Ferraz da Costa: Caixa “vai pagar indemnizações principescas”

"Não há ninguém que diga que isto afeta o princípio da igualdade ou da proporcionalidade? Onde é que está o Tribunal Constitucional?", questiona o presidente do Fórum para a Competitividade.

O presidente do Fórum para a Competitividade diz que a Caixa Geral de Depósitos (CGD) vai pagar “indemnizações principescas” aos trabalhadores que venham a abandonar o banco, depois de ter aumentado os salários em “quase 70% entre 2004 e 2010”.

“Devem ter aquelas vantagens todas do sistema bancário em termos das reformas e das reformas antecipadas que agora é pago por nós todos através da Segurança Social, porque entretanto o sistema foi metido na Segurança Social”, afirmou Pedro Ferraz da Costa em entrevista ao Jornal de Negócios. E questionou: “Não há ninguém que diga que isto afeta o princípio da igualdade ou da proporcionalidade? Onde é que está o Tribunal Constitucional?”

Ferraz da Costa salienta ainda que não acredita “no Estado a tomar conta das coisas” e por isso entende que “é melhor não nacionalizar” o Novo Banco. Uma posição que assume tendo por base a sua experiência: “as coisas que foram feitas na Caixa Geral de Depósitos em termos de empréstimos eram alguma vez possíveis se o banco fosse privado!”.
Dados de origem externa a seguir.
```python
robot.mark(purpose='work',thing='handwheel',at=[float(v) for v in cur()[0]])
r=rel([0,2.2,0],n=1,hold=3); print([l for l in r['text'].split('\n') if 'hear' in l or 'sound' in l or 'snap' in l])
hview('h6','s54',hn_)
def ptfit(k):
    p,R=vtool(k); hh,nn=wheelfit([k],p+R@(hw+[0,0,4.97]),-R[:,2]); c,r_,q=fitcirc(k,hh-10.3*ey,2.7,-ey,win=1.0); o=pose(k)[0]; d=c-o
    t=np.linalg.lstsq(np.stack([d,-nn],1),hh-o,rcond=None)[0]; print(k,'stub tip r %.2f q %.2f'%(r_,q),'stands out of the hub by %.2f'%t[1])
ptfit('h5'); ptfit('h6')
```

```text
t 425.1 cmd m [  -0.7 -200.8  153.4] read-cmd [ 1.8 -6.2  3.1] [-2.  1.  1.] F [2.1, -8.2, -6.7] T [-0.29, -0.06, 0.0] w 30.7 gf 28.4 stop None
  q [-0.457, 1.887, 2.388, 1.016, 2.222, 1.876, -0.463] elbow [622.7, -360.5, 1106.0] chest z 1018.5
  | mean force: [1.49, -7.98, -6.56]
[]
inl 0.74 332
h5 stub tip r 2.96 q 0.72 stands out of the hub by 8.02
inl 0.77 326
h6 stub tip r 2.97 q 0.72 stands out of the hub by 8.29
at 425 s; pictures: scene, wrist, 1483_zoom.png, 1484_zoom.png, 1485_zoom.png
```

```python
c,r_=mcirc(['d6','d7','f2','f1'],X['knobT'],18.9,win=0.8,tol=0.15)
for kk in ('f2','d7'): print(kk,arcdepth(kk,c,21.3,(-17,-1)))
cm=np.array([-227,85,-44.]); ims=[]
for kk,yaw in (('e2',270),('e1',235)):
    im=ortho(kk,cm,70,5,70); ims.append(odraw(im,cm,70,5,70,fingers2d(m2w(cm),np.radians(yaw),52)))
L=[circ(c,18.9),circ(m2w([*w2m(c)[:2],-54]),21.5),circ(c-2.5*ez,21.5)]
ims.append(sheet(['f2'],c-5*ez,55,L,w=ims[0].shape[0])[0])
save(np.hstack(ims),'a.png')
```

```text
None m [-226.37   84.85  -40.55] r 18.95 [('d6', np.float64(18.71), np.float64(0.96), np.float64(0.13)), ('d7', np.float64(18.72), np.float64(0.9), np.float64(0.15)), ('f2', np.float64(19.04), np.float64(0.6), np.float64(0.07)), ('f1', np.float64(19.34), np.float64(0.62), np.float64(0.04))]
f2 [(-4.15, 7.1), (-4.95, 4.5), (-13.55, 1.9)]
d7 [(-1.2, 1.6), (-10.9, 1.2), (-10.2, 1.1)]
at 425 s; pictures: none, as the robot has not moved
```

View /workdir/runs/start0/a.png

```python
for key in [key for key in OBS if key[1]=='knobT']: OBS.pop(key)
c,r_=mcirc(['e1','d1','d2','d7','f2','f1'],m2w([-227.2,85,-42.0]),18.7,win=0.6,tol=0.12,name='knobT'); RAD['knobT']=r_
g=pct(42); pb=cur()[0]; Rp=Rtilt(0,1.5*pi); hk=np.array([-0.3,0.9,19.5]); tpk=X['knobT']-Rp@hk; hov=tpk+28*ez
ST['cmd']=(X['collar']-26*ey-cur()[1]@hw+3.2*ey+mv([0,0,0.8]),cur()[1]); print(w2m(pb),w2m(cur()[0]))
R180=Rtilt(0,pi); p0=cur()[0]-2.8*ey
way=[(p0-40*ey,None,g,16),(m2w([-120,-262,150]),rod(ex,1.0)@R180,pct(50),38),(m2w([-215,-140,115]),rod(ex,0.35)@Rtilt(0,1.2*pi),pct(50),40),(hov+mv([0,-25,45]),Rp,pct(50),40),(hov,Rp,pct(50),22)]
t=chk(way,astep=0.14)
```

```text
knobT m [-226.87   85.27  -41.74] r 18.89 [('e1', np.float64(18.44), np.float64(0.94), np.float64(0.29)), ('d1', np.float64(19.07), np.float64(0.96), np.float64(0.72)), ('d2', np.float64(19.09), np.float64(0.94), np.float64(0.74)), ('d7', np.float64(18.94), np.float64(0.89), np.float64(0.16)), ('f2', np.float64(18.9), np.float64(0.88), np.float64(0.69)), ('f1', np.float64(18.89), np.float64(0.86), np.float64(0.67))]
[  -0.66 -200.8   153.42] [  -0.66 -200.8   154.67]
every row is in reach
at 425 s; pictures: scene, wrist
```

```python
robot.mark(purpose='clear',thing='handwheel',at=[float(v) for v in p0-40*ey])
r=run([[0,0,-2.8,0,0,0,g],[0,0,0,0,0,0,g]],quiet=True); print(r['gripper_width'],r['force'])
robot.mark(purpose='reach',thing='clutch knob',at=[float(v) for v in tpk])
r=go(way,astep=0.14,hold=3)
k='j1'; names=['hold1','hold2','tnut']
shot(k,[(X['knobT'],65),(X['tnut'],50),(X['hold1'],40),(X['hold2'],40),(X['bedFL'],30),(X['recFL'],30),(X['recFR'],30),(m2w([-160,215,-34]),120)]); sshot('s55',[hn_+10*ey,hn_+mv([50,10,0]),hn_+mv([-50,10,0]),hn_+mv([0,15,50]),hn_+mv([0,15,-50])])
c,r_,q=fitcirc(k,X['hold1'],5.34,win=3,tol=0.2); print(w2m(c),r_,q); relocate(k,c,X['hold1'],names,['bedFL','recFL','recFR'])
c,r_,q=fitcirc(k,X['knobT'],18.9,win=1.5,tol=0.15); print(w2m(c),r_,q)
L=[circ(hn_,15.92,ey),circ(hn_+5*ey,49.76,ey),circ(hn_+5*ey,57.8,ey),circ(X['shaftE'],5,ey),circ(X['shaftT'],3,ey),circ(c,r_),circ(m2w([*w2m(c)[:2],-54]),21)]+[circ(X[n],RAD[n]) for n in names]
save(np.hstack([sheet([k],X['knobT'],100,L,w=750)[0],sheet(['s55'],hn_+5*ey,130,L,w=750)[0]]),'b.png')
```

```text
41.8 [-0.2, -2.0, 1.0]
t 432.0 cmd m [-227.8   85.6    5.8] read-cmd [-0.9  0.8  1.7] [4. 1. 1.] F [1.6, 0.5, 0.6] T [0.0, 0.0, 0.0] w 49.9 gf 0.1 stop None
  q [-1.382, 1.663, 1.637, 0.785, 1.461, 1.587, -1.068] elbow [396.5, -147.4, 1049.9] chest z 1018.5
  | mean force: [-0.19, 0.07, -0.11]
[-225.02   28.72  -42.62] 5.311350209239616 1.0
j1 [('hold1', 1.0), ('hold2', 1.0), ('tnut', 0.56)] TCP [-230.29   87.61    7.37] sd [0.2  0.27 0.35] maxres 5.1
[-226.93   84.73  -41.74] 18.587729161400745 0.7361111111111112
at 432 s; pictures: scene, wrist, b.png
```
O antigo líder da CIP — Confederação Empresarial de Portugal salienta ainda que é contra o salário mínimo “no geral”. Sublinha que existem “30 mil salários mínimos em Portugal”, referindo-se aos limites fixados em convenções coletivas de trabalho. “Quando os sindicatos dizem que não se valoriza a negociação coletiva, os próprios a desvalorizam através do salário mínimo”, diz o ex-líder patronal, acrescentando: “Se as pessoas tiverem um salário mínimo, que é fixado pelo Governo, 50% dos interessados na contratação coletiva deixam de estar [interessados]. Têm o problema das remunerações à volta do salário mínimo resolvidas muito mais por decisões governamentais na concertação social do que na negociação setorial”.

Sem salário mínimo fixado pelo Governo, “os setores com mais futuro pagariam mais e os com menos futuro pagariam menos”, refere. Ferraz da Costa diz mesmo que “às vezes” tem “dificuldade em perceber o que leva os patrões a assinar estes acordos“. “Mas suponho que foi uma tentativa de travar mais algumas reversões das medidas tomadas no tempo da troika na área laboral”, remata.

Olhando já para o cenário político, Ferraz da Costa diz que ficou admirado com a proposta fiscal feira por Rui Rio: “Não sei se em termos do seu futuro político não foi uma proposta suicida. A maior parte dos eleitores do PSD acharão aquilo péssimo. Se calhar comprometeu-se definitivamente. E a dra. Cristas está concentrada na Câmara de Lisboa”, diz.

O presidente do Fórum para a Competitividade entende que há um problema na oposição e acrescenta: “Só estou a constatar que se houver uma chatice nos mercados financeiros ficamos aí a pedir mais um resgate que, ainda por cima, ninguém nos vai dar, e anda aí tudo muito descansado”.